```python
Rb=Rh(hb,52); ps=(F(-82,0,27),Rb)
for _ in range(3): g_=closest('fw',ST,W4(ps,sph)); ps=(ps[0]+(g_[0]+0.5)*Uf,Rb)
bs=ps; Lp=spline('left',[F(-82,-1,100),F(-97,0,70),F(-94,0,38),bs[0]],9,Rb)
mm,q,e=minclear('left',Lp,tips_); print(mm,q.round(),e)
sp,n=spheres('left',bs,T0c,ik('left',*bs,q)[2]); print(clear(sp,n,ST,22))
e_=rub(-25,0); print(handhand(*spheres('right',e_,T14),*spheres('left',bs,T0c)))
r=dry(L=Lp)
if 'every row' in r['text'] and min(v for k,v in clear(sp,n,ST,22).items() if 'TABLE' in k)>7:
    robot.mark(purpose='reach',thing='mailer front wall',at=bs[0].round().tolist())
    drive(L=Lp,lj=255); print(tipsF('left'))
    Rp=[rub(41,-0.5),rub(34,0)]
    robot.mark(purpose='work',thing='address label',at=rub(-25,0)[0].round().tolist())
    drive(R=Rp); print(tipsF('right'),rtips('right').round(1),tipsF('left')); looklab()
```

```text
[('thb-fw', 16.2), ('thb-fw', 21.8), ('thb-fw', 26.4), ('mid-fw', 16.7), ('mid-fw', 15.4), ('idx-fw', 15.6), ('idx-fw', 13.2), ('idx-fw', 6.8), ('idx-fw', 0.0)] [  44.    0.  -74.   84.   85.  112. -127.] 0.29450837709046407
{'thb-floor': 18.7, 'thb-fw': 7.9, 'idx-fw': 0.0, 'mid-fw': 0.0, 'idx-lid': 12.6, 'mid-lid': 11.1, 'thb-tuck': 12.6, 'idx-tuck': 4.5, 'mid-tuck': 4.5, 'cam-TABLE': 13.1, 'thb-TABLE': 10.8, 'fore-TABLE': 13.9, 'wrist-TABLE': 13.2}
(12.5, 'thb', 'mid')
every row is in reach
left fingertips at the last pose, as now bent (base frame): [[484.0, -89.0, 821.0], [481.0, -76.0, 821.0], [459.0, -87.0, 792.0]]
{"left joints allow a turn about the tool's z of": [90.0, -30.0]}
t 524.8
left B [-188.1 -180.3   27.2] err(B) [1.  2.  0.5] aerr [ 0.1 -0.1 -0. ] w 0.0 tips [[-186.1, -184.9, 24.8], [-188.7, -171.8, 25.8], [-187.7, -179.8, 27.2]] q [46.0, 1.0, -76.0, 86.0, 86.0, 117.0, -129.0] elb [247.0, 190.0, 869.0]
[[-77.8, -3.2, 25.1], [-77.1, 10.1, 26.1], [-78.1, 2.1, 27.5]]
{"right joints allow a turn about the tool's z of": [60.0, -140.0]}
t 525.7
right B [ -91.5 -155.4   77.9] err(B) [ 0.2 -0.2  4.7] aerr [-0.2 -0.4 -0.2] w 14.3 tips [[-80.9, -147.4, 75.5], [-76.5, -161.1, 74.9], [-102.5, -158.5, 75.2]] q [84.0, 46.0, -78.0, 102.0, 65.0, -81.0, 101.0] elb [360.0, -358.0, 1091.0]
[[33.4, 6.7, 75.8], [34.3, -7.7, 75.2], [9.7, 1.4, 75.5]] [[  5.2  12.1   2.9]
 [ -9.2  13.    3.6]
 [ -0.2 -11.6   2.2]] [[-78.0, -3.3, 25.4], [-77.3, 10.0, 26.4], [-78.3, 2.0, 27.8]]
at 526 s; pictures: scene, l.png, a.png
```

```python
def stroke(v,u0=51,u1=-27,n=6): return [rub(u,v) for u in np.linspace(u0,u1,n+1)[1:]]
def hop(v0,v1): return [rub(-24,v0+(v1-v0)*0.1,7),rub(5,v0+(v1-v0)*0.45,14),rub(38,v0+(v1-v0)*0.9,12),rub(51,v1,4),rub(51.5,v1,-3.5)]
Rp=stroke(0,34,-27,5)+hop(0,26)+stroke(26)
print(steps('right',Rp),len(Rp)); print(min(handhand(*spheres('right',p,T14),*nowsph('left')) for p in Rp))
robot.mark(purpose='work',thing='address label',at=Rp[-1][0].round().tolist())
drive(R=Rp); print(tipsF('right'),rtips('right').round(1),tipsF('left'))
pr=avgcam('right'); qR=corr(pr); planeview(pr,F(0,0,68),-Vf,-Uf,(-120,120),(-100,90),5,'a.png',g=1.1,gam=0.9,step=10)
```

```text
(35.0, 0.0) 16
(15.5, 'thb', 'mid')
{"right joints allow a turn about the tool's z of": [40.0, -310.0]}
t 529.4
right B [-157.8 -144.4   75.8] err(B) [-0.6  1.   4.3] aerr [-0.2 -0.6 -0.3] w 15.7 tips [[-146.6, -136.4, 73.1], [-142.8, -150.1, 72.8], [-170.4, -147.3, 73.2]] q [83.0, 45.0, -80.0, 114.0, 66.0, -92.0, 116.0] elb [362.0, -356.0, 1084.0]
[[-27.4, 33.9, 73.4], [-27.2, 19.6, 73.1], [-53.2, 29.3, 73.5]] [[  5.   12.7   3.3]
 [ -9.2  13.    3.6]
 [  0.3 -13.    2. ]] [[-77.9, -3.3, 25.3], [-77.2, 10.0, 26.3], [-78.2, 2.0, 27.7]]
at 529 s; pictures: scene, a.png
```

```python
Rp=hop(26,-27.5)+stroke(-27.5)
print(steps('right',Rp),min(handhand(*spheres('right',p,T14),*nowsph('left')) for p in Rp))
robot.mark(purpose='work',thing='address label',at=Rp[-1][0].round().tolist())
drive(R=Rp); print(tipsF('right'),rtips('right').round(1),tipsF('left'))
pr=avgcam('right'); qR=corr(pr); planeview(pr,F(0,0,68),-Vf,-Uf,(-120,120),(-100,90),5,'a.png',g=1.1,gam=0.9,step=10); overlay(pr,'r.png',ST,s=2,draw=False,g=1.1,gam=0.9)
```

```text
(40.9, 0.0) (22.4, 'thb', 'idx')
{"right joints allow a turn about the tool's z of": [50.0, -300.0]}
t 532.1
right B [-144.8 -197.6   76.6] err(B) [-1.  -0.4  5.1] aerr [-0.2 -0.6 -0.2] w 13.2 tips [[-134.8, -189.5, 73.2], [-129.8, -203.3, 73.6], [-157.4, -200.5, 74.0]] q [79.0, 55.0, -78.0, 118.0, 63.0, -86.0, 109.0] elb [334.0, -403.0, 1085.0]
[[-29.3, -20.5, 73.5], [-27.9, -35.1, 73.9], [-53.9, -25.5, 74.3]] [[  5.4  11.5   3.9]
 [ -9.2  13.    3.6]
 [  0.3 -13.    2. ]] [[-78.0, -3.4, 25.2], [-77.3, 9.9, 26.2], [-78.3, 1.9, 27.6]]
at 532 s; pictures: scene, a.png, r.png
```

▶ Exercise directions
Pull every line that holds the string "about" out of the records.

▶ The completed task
{"left joints allow a turn about the tool's z of": [90.0, -30.0]}
{"right joints allow a turn about the tool's z of": [60.0, -140.0]}
{"right joints allow a turn about the tool's z of": [40.0, -310.0]}
{"right joints allow a turn about the tool's z of": [50.0, -300.0]}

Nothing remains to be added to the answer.